The fan establishes a minimum section but that alone is not the main problem. It removes the prime location for the weapons bays, centered and before the engine, so they need to be taken to the sides of the main engine, massively increasing the cross sectional area, in turn demanding a bigger engine in turn increasing weight etc. Then payload requirements were increased.
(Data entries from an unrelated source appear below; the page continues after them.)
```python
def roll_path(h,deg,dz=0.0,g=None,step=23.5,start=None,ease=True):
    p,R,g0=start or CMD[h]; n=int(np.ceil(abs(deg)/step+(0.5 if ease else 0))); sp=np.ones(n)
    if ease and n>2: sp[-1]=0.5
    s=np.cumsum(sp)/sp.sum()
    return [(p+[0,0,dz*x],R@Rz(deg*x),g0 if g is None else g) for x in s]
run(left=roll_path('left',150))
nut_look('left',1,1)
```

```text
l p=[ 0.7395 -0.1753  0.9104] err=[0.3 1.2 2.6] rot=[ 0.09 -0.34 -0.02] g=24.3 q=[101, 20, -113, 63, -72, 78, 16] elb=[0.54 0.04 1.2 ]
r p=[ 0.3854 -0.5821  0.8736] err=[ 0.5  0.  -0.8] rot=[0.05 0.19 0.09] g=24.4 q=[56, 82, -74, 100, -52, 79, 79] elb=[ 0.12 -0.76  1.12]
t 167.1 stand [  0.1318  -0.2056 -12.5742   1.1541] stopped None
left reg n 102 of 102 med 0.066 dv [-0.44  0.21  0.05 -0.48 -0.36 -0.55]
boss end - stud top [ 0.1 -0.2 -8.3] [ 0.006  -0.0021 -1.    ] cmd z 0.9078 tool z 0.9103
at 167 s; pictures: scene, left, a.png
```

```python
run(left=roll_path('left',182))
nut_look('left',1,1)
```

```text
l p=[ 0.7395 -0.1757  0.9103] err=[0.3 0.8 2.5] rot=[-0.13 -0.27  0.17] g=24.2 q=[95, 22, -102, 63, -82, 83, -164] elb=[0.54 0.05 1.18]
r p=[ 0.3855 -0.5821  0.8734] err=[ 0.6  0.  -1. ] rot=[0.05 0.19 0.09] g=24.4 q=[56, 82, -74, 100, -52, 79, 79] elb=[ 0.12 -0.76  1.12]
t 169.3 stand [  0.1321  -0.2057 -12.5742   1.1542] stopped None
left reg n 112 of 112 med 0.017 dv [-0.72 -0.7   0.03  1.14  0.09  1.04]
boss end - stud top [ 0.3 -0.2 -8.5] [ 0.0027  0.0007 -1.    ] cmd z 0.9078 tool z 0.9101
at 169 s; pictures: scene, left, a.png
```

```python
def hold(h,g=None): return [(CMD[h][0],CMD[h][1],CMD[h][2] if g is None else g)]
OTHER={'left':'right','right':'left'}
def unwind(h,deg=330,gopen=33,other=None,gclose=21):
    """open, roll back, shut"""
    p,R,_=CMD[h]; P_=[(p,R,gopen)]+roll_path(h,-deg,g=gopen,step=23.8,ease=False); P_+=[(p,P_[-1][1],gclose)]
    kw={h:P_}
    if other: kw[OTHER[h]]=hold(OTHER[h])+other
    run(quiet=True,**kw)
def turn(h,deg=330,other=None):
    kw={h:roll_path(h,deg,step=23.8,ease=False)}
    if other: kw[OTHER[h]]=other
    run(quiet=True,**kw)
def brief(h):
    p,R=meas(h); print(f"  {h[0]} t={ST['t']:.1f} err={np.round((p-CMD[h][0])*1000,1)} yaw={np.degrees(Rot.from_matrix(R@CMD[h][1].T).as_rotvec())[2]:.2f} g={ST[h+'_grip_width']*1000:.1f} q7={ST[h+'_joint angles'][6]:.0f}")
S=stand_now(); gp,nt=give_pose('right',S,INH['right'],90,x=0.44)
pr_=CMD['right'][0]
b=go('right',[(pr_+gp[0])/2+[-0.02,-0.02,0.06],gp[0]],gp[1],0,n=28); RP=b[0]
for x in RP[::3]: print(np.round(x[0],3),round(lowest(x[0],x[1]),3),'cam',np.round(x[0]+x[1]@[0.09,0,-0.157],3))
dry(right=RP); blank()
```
Additional requirements about max size for the lifts of carriers and the fact that the fan needs to compensate for the power of the engine forced to the engine forward, further making a fuselage which is short and thick.
The problem is the requirement for vertical takeoff and landing and of course hovering.
Even someone who doesn't know anything about aircraft will know that to hover you need to balance lift along the length of the aircraft and its width... the main wing generates the lift that holds the aircraft in the air in normal flight but in hover it means nothing... but it is where wing mounted ordinance is stored... the main jet engine nozzle is at the rear of the aircraft well behind the wing so the balancing lifting fan needs to be in front and the internal weapon bay needs to be between those two as well. The fan and jet nozzle need to balance the weight of the aircraft from take off with full fuel and weapons right through to full weapons and tiny fuel load or no weapons and almost no fuel... it is a variety of fuel and payload states where it needs to be able to balance... bloody nightmare with a subsonic plane that can have a huge high lift wing that gives positive lift on rolling takeoffs to allow higher weights in fuel and weapons, but super high lift wing is hard to combine with thin profile supersonic wing.
The biggest problem with the Yak-38 was its tiny wing because they wanted it to fly as fast as possible. The wing on the Harrier was vastly better and made it a much better plane... but still not better than something like an F-16 or MiG-29.
Smaller and lighter and cheaper and with better aero than F-35, no doubt. That is why I made my layout exercise and I stand by what I got. The main lesson is to keep cross sectional area down, bays in front of the engine and to satisfy the unquestionable weight/volume increase demands of the 5G (weapons bays & range) by extending the middle section of the fuselage. Maybe my model is too ambitious in terms of payload but I think it is a workable approach while F-35 is a fighter just in the name.
My position is that you focus too much on cross section area like the US focussed too much on stealth and nothing else and ended up with a dog.
5th gen fighters need internal volume for fuel and weapons so they are never going to be the sleek super low drag cheap and simple fighters you want them to be. That ship has sailed... the closest anyone got was probably the F-5 in the west or the MiG-21 in the east.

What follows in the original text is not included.